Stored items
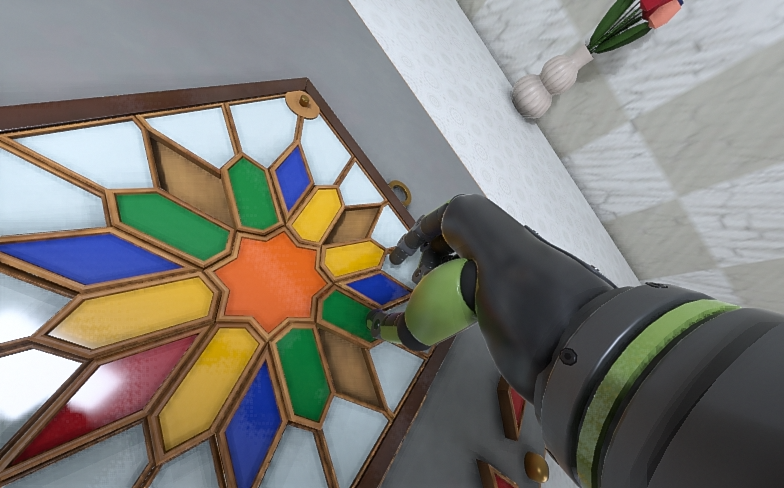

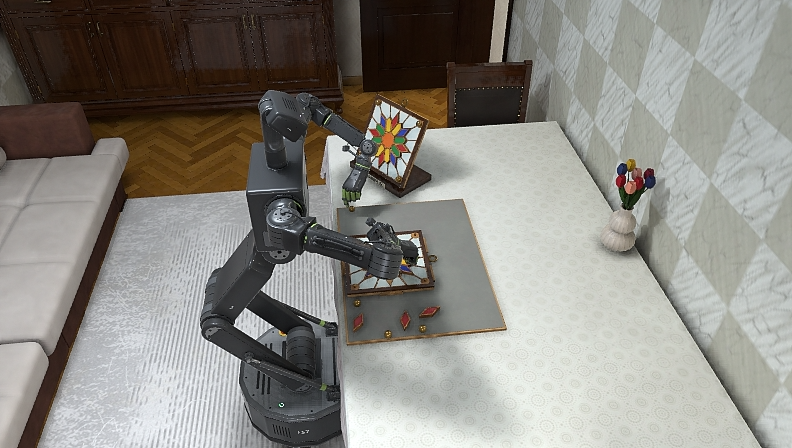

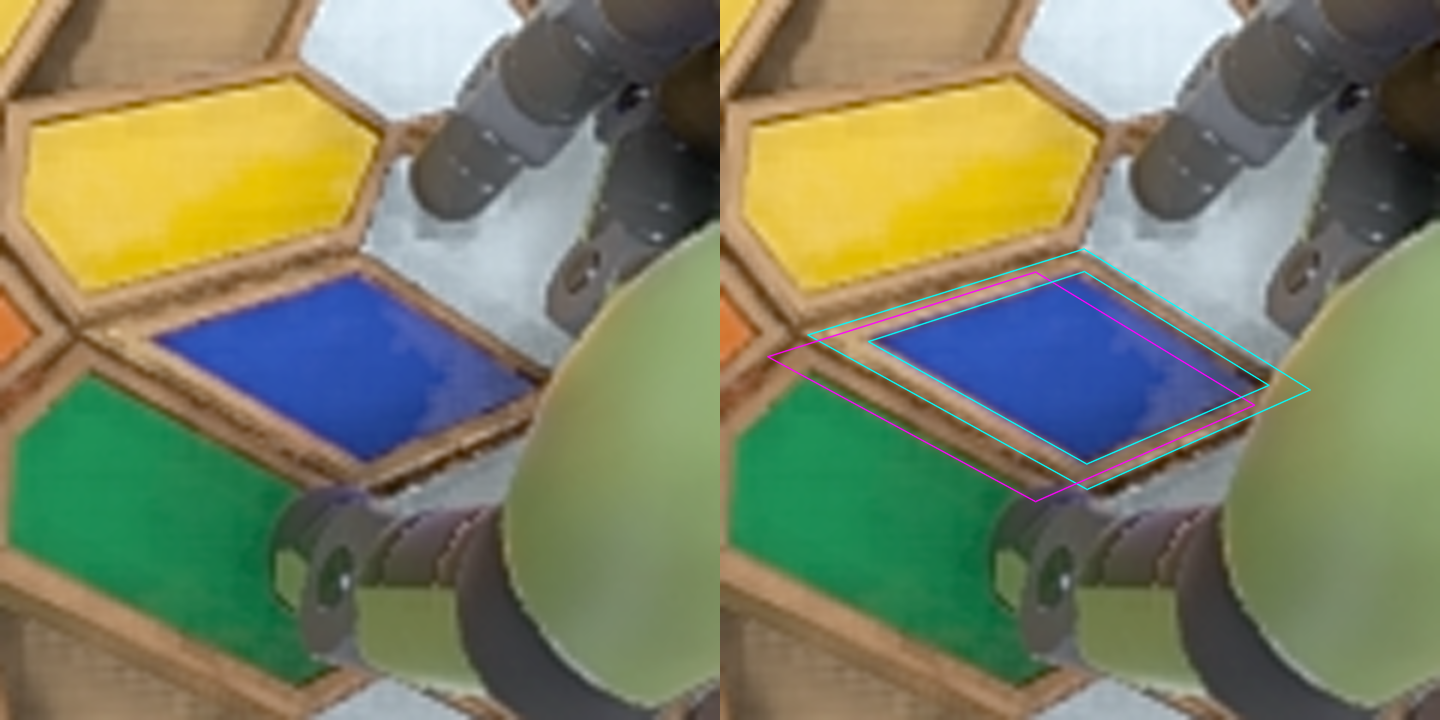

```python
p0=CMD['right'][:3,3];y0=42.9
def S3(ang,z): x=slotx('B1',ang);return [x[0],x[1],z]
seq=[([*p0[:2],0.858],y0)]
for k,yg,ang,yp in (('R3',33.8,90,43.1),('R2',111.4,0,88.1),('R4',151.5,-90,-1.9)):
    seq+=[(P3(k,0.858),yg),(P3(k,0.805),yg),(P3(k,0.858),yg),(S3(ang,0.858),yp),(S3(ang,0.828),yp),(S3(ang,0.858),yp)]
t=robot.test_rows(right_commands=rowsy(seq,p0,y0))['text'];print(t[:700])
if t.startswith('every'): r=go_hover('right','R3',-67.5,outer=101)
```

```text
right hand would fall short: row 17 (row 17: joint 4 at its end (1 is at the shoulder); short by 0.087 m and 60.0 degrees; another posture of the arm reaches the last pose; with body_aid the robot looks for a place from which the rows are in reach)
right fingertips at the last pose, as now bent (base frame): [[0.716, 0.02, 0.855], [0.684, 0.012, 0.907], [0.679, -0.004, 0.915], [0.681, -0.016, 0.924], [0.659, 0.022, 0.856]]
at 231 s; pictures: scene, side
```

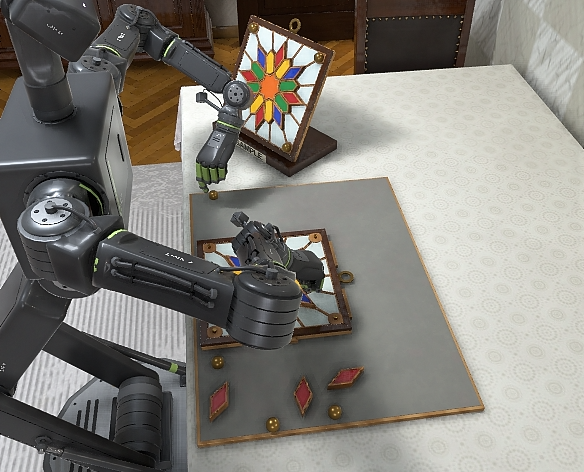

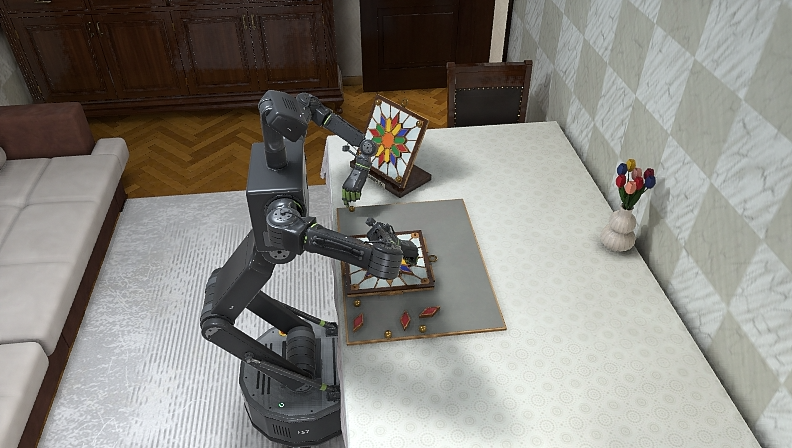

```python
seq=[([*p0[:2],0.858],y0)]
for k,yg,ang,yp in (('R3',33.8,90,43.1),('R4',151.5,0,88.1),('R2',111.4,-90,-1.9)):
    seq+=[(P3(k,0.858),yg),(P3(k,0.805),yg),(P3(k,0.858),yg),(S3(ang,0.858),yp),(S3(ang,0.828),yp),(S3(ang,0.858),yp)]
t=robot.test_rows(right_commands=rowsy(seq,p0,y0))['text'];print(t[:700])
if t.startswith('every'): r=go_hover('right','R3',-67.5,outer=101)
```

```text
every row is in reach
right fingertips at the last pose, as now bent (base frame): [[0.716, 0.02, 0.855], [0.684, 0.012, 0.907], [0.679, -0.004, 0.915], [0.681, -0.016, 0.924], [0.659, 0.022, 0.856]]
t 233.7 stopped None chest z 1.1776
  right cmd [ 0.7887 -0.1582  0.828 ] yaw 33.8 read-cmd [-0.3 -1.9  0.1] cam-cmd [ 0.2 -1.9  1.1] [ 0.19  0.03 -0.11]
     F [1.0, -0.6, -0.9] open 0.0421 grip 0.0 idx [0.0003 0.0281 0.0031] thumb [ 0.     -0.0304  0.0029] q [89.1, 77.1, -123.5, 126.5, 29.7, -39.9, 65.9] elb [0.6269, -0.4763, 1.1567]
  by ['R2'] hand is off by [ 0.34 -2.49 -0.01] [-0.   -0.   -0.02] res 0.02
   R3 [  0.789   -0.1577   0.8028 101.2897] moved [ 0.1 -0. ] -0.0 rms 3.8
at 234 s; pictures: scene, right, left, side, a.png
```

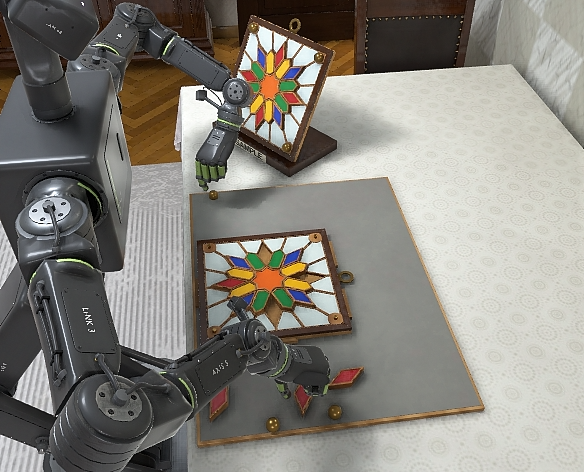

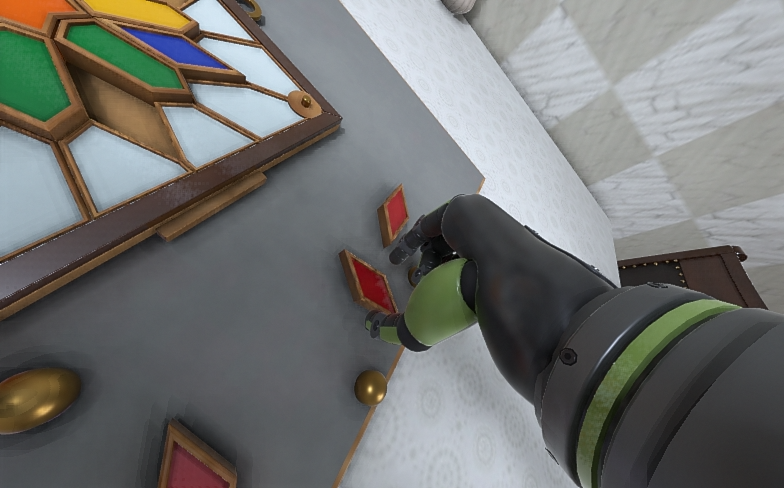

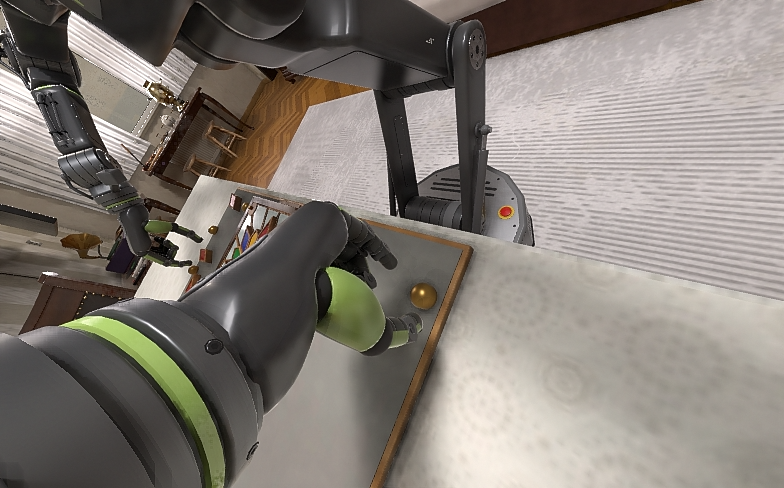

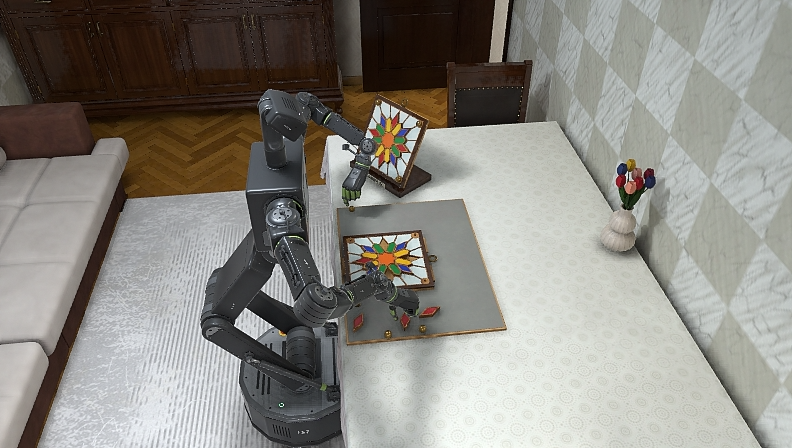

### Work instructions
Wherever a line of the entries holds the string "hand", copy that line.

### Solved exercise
right hand would fall short: row 17 (row 17: joint 4 at its end (1 is at the shoulder); short by 0.087 m and 60.0 degrees; another posture of the arm reaches the last pose; with body_aid the robot looks for a place from which the rows are in reach)
  by ['R2'] hand is off by [ 0.34 -2.49 -0.01] [-0.   -0.   -0.02] res 0.02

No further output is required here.